While in 1972 there were only a handful of precision-guided weapons available, in 2015 almost all weapons dropped from American warplanes are precision guided. Precision-guided weapons have given U.S. forces the edge for the past 40 years—but it’s an advantage that is starting to slip as other nations develop their own equivalent weapons.
With the development of ever more capable Soviet surface-to-air weapons during the 1960s and 1970s, the United States Air Force had to come up with a solution to defeat the ever increasing threat. The answer was stealth technology—which would reduce an aircraft’s radar cross-section and infrared signature.
Ironically, it was a Soviet scientist by the name of Pyotr Ufimtsev who first discovered the equations to develop a low radar cross-section aircraft. Ufimtsev’s work was eventually came to the attention of Lockheed engineer Denys Overholser, who then developed the configuration for the first stealth aircraft—which he called the “Hopeless Diamond”.
The Hopeless Diamond eventually evolved into the Lockheed F-117, the world’s first operational stealth aircraft in 1981. From that initial starting point, American stealth aircraft development took-off in new directions. The B-2, F-22, F-35 and pretty much every other American stealth aircraft originates from those early efforts to defeat the Soviet air defense system.

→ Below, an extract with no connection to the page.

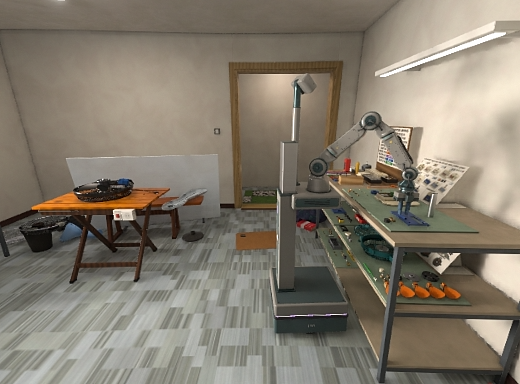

The net result today is the nearly unstoppable juggernaut that is the U.S. Air Force.
When Abe Karem first developed the Gnat—which eventually evolved in the General Atomics MQ-1 Predator—he probably could not have imagined his invention would herald a revolution in the ways wars are fought. Instead of risking lives over the battlefield, American forces can fight remotely with these new systems. While initially considered a passing fad, the past 15 years have shown that unmanned aircraft are here to stay and war will never be the same.

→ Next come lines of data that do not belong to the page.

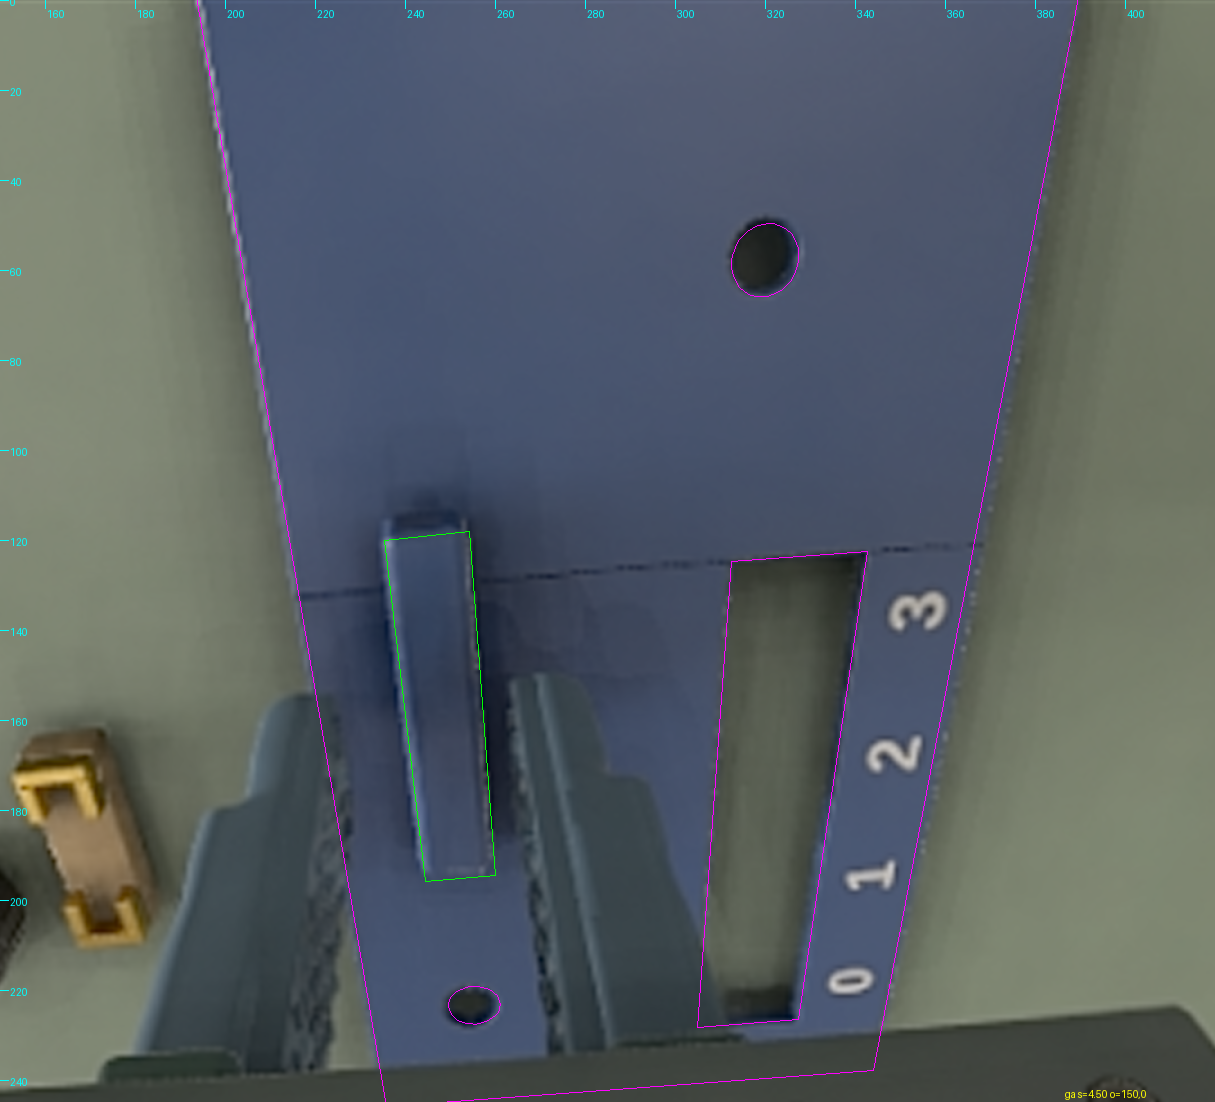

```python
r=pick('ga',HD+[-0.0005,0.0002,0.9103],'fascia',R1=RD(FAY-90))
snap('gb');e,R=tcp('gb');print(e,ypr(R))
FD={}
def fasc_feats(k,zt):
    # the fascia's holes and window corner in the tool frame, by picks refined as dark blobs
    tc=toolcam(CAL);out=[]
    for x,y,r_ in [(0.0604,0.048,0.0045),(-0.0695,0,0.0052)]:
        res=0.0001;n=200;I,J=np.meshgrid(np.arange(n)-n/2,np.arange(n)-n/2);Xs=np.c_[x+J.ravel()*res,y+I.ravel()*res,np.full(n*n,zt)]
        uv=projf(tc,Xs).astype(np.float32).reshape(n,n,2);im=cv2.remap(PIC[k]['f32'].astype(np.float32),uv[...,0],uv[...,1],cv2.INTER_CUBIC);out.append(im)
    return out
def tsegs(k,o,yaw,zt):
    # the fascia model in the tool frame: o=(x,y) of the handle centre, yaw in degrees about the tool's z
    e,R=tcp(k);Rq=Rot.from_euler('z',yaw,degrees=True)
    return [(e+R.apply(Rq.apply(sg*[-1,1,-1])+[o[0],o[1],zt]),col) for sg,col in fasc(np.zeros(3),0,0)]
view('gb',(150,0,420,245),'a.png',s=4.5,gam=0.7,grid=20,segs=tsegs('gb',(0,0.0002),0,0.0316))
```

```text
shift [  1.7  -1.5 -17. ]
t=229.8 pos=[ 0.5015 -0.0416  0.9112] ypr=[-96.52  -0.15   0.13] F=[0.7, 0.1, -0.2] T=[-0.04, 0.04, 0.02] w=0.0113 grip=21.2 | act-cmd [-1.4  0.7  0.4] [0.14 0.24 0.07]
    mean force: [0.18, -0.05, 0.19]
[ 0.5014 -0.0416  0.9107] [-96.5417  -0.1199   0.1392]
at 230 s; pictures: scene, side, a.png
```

The MQ-1 Predator, which was first introduced over the Balkans in 1990s, is a crude aircraft. Its follow-on, the MQ-9C Reaper, is a little more sophisticated—but it’s the start of something that will change warfare forever. Aircraft like the carrier-based Northrop Grumman X-47B are starting to show the true potential of such machines.

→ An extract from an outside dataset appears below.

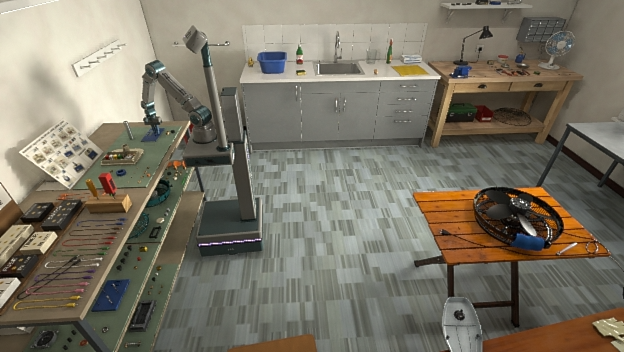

Indeed, aircraft without pilots might be the dominant weapon during the remaining decades of this century. As recently as yesterday, Navy Secretary Ray Mabus told an audience that the U.S. Navy will never buy another manned strike fighter again after the F-35C. And if Mabus’ vision comes to fruition, unmanned aircraft will give the U.S. unmatched capabilities well into the future.